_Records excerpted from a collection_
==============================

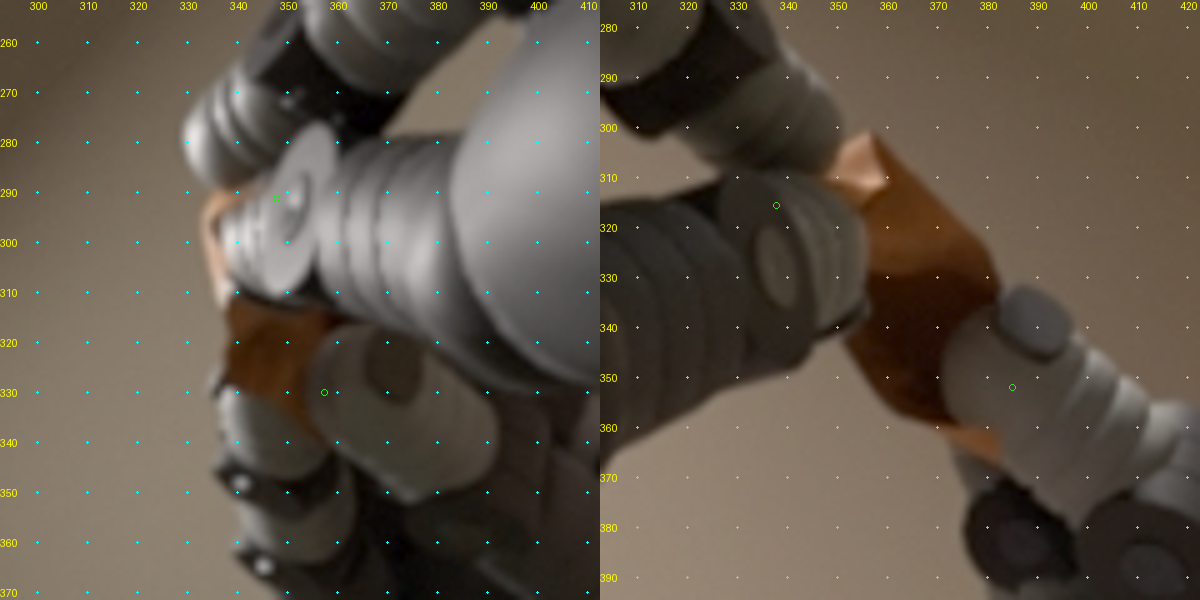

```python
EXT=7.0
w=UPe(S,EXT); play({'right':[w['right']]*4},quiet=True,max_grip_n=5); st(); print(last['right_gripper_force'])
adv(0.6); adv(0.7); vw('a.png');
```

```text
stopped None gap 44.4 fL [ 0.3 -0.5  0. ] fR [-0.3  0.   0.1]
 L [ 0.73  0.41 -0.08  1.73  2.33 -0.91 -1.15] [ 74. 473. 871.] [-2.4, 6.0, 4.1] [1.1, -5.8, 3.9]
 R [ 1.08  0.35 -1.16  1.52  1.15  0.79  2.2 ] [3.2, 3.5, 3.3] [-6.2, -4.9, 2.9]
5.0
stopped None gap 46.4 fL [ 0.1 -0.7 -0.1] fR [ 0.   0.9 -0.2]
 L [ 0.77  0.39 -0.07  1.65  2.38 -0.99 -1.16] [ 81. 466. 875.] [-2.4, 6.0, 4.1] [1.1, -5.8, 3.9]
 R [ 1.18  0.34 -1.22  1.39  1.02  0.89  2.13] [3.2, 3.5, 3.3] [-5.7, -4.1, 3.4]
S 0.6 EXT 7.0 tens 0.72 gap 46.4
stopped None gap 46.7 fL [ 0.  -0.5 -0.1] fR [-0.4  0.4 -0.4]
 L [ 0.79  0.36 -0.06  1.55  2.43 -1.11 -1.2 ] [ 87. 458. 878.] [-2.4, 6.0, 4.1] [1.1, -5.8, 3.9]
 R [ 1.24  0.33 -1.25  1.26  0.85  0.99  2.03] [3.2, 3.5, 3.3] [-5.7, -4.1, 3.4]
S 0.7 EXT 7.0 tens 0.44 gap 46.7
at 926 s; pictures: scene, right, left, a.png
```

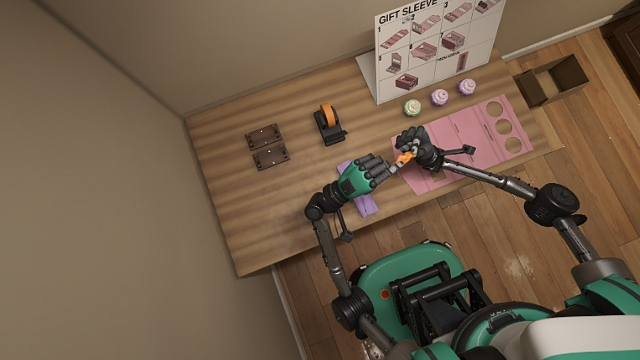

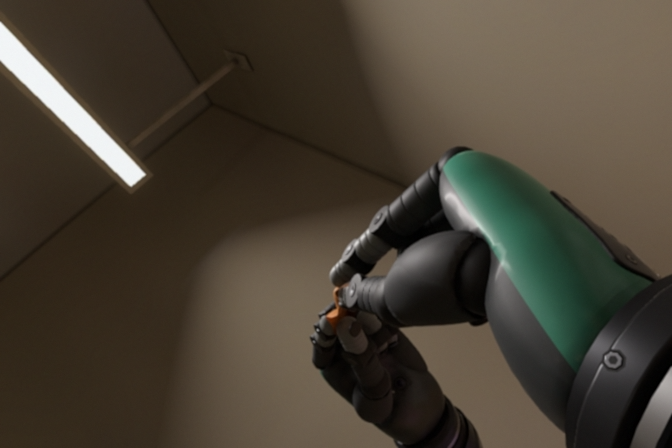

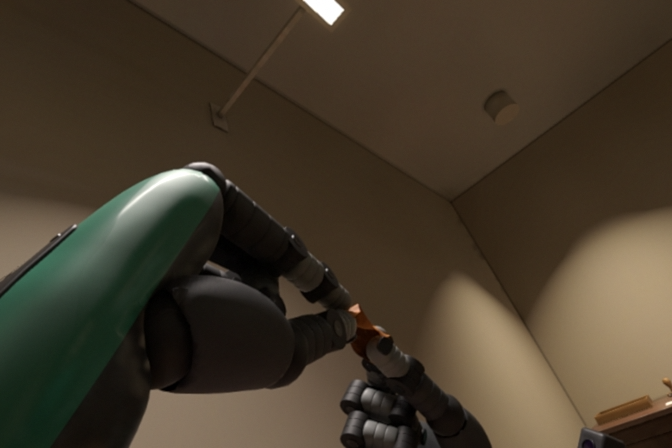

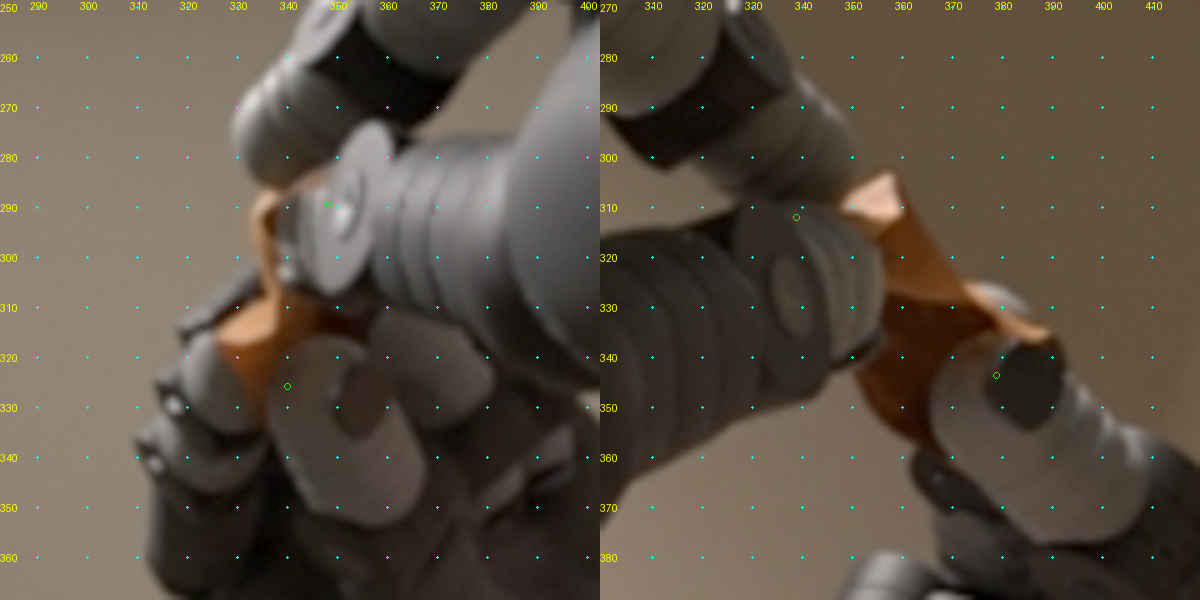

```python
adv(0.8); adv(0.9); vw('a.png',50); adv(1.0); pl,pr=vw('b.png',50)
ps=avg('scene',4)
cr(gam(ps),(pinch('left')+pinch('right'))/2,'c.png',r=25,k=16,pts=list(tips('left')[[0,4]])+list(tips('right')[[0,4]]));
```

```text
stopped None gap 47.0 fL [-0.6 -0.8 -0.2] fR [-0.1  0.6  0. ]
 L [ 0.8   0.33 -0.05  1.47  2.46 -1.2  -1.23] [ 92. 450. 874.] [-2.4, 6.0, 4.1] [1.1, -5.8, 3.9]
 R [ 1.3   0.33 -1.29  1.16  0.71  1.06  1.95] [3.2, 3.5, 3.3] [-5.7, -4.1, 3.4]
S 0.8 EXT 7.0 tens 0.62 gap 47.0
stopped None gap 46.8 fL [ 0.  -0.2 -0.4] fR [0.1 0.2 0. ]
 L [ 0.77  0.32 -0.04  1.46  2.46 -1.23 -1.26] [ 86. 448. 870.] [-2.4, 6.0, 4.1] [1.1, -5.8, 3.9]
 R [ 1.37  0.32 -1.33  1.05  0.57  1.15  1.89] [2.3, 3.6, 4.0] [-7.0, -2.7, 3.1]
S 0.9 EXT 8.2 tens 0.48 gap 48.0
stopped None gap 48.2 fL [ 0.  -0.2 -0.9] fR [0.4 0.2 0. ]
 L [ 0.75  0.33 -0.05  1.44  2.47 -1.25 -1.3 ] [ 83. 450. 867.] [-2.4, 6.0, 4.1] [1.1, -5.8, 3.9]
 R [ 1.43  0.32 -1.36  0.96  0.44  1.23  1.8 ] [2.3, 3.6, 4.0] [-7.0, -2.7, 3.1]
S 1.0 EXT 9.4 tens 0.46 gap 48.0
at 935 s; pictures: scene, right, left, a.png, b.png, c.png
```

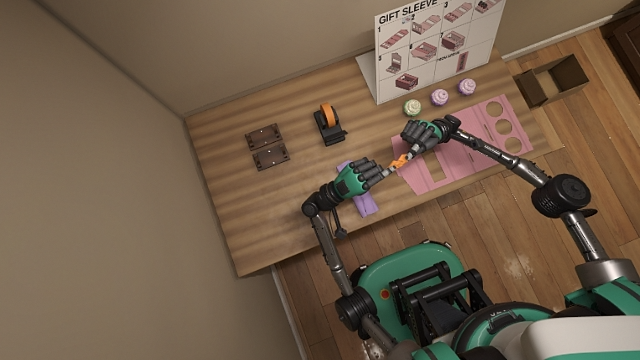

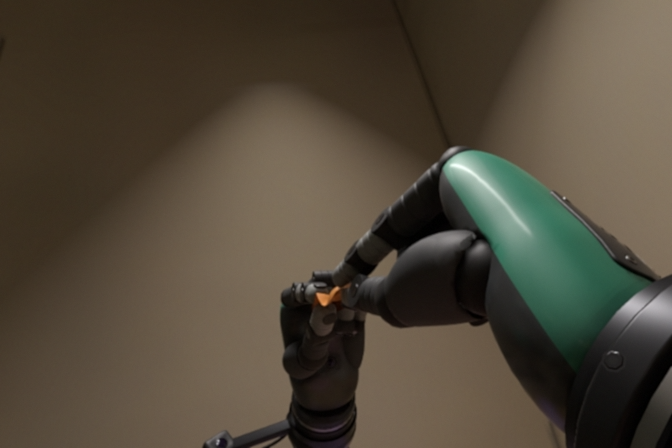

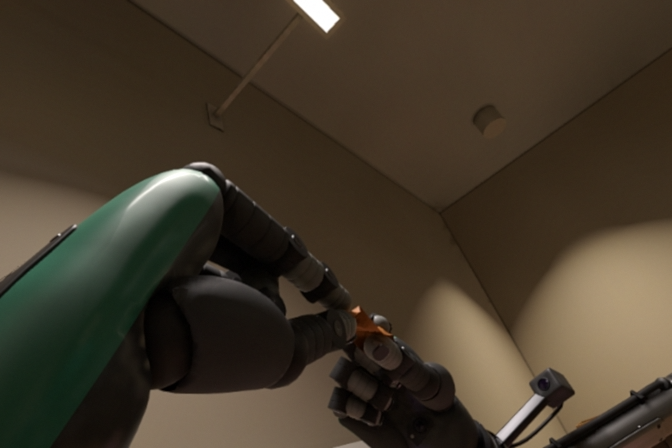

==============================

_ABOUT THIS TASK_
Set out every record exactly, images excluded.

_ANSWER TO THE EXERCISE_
```python
EXT=7.0
w=UPe(S,EXT); play({'right':[w['right']]*4},quiet=True,max_grip_n=5); st(); print(last['right_gripper_force'])
adv(0.6); adv(0.7); vw('a.png');
```

```text
stopped None gap 44.4 fL [ 0.3 -0.5  0. ] fR [-0.3  0.   0.1]
 L [ 0.73  0.41 -0.08  1.73  2.33 -0.91 -1.15] [ 74. 473. 871.] [-2.4, 6.0, 4.1] [1.1, -5.8, 3.9]
 R [ 1.08  0.35 -1.16  1.52  1.15  0.79  2.2 ] [3.2, 3.5, 3.3] [-6.2, -4.9, 2.9]
5.0
stopped None gap 46.4 fL [ 0.1 -0.7 -0.1] fR [ 0.   0.9 -0.2]
 L [ 0.77  0.39 -0.07  1.65  2.38 -0.99 -1.16] [ 81. 466. 875.] [-2.4, 6.0, 4.1] [1.1, -5.8, 3.9]
 R [ 1.18  0.34 -1.22  1.39  1.02  0.89  2.13] [3.2, 3.5, 3.3] [-5.7, -4.1, 3.4]
S 0.6 EXT 7.0 tens 0.72 gap 46.4
stopped None gap 46.7 fL [ 0.  -0.5 -0.1] fR [-0.4  0.4 -0.4]
 L [ 0.79  0.36 -0.06  1.55  2.43 -1.11 -1.2 ] [ 87. 458. 878.] [-2.4, 6.0, 4.1] [1.1, -5.8, 3.9]
 R [ 1.24  0.33 -1.25  1.26  0.85  0.99  2.03] [3.2, 3.5, 3.3] [-5.7, -4.1, 3.4]
S 0.7 EXT 7.0 tens 0.44 gap 46.7
at 926 s; pictures: scene, right, left, a.png
```





```python
adv(0.8); adv(0.9); vw('a.png',50); adv(1.0); pl,pr=vw('b.png',50)
ps=avg('scene',4)
cr(gam(ps),(pinch('left')+pinch('right'))/2,'c.png',r=25,k=16,pts=list(tips('left')[[0,4]])+list(tips('right')[[0,4]]));
```

```text
stopped None gap 47.0 fL [-0.6 -0.8 -0.2] fR [-0.1  0.6  0. ]
 L [ 0.8   0.33 -0.05  1.47  2.46 -1.2  -1.23] [ 92. 450. 874.] [-2.4, 6.0, 4.1] [1.1, -5.8, 3.9]
 R [ 1.3   0.33 -1.29  1.16  0.71  1.06  1.95] [3.2, 3.5, 3.3] [-5.7, -4.1, 3.4]
S 0.8 EXT 7.0 tens 0.62 gap 47.0
stopped None gap 46.8 fL [ 0.  -0.2 -0.4] fR [0.1 0.2 0. ]
 L [ 0.77  0.32 -0.04  1.46  2.46 -1.23 -1.26] [ 86. 448. 870.] [-2.4, 6.0, 4.1] [1.1, -5.8, 3.9]
 R [ 1.37  0.32 -1.33  1.05  0.57  1.15  1.89] [2.3, 3.6, 4.0] [-7.0, -2.7, 3.1]
S 0.9 EXT 8.2 tens 0.48 gap 48.0
stopped None gap 48.2 fL [ 0.  -0.2 -0.9] fR [0.4 0.2 0. ]
 L [ 0.75  0.33 -0.05  1.44  2.47 -1.25 -1.3 ] [ 83. 450. 867.] [-2.4, 6.0, 4.1] [1.1, -5.8, 3.9]
 R [ 1.43  0.32 -1.36  0.96  0.44  1.23  1.8 ] [2.3, 3.6, 4.0] [-7.0, -2.7, 3.1]
S 1.0 EXT 9.4 tens 0.46 gap 48.0
at 935 s; pictures: scene, right, left, a.png, b.png, c.png
```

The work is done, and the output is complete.